Meine Handtasche ist ein chaotischer Mix aus Ordnung und Unordnung: Sie enthält Dinge, die ich brauche, und überflüssiges Zeug, das ich nicht brauche. Neben Alltagsnotwendigem findet sich darin Müll, der direkt in die Tonne gehört. Und das betrifft nicht nur meine Handtasche. Das Chaos – sowohl das physische als auch das in meinen Beziehungen – erstreckt sich auf mein gesamtes Leben. Ich scheine mein Leben lang entweder aufzuräumen oder darüber nachzudenken, dass ich unbedingt aufräumen sollte. Und wenn ich mit meinen Freunden spreche, stelle ich fest, dass es nicht nur mir so geht. Viele kämpfen damit, genau wie ich. Ganz egal, wie gut wir unsere Handtaschen in Ordnung halten, fantastische Linguini mit Krabben kochen und perfekte Wochenenden organisieren, wir werden doch feststellen müssen, dass in unserem Zuhause, unserer Gemeinde, unserem Umfeld und unseren Beziehungen immer irgendetwas schiefläuft.

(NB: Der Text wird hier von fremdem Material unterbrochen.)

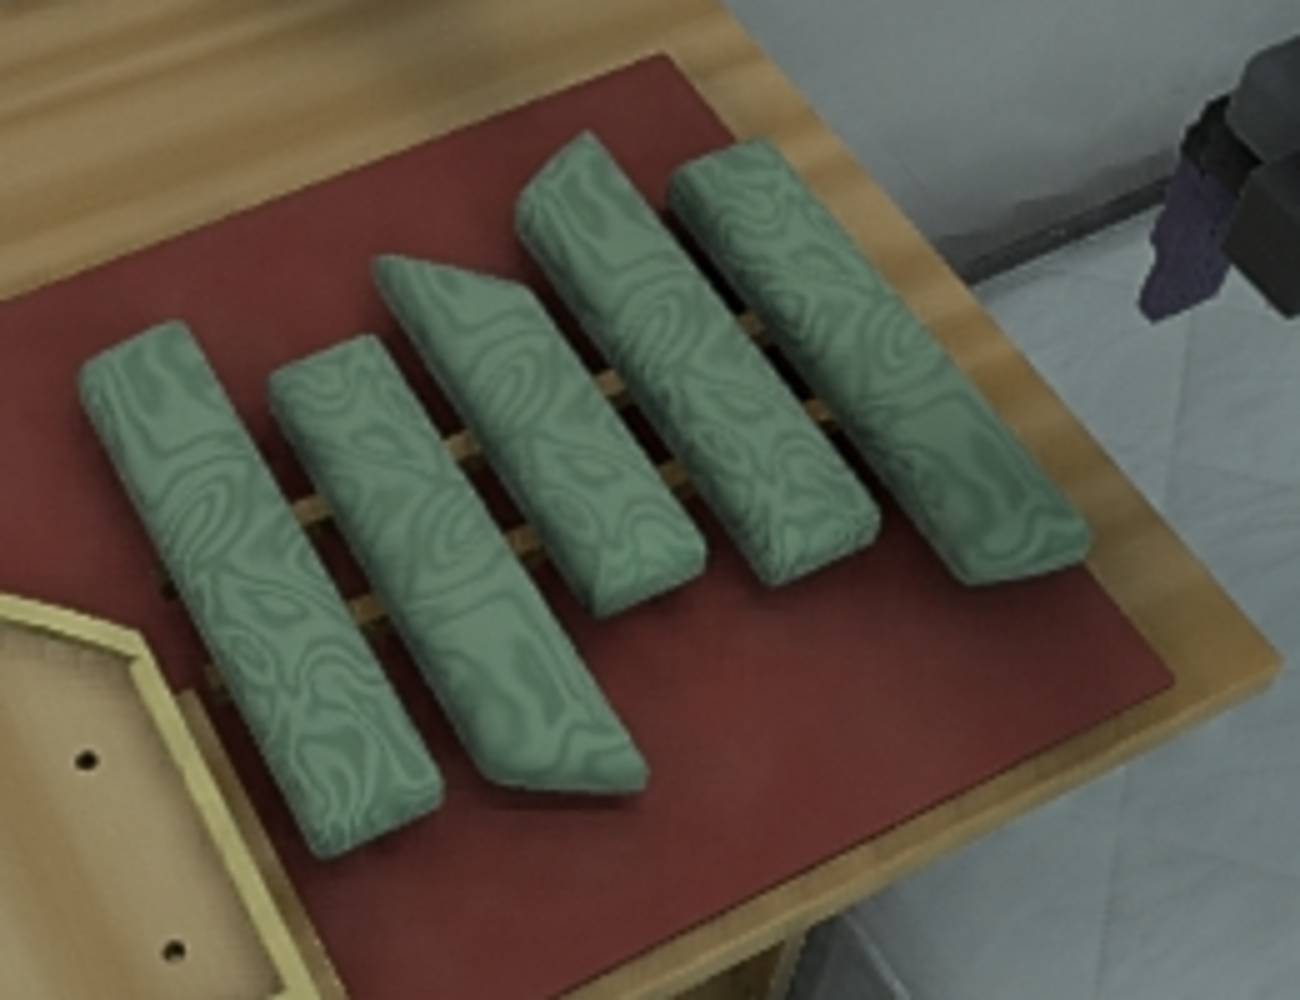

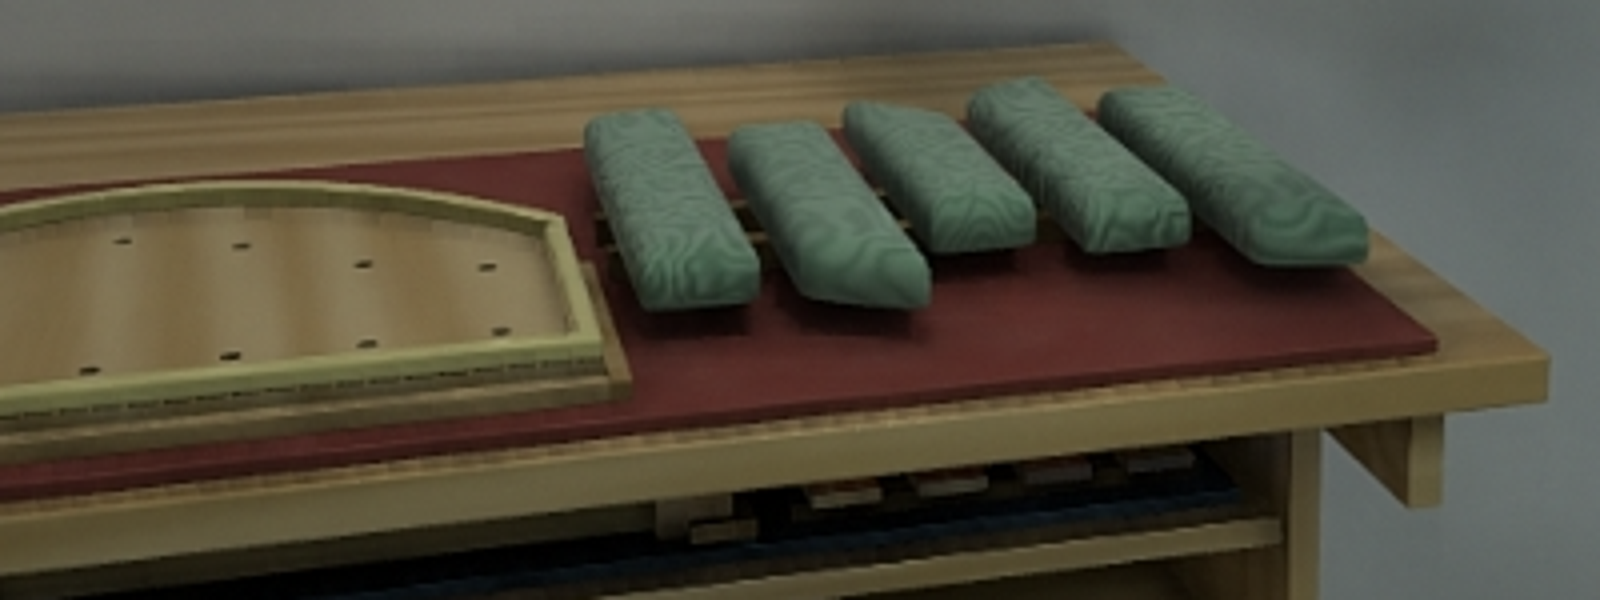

Und eigentlich ist uns auch bewusst, dass in jedem anderen Menschen auf Erden ebenfalls ein gewisses Durcheinander herrscht, gleichgültig, wie gut versteckt es sein mag. Tatsächlich ist es so, dass unser chaotisches Leben unser unaufgeräumtes Herz reflektiert. Mein Herz ist ein geistliches Chaos und aus diesem Grund ist auch der Rest meines Lebens nicht perfekt. Aber die gute Nachricht ist, dass wir mit unseren chaotischen Herzen in einer chaotischen Welt leben können, wenn wir uns bewusst ist, dass wir Kinder eines vollkommenen und liebenden Vaters im Himmel sind, der unsere Schwächen kennt: »Laß dir an meiner Gnade genügen, denn meine Kraft wird in der Schwachheit vollkommen« (2. Korinther 12,9).
Ich möchte uns also ermutigen: Gerade durch unser chaotisches Leben kann Gottes vollkommene Kraft sichtbar werden. Seine Kraft wird erkennbar, wenn er aus unserem Versagen Gutes hervorbringt. Sie wird erkennbar, wenn er unser Herz verändert. Wenn ich staubsaugen muss, aber schon den Gedanken daran nicht ertragen kann, gibt er mir Kraft. Wenn ich einen Telefonanruf machen muss, um mich zu entschuldigen, und Angst davor habe, dann reicht seine Kraft dafür aus. Wenn er mich in einem Gottesdienst, in dem es von Rückkopplungen wimmelt, etwas über sich lehren will, ist sein Geist dazu fähig. Wenn er uns in den Himmel bringen will, wird er seine Absicht nicht von unserem Durcheinander und unseren Schwierigkeiten durchkreuzen lassen. Wir müssen uns vom Chaos nicht besiegen lassen. Denn er ist genug.
Treu ist er, der euch beruft; er wird es auch tun.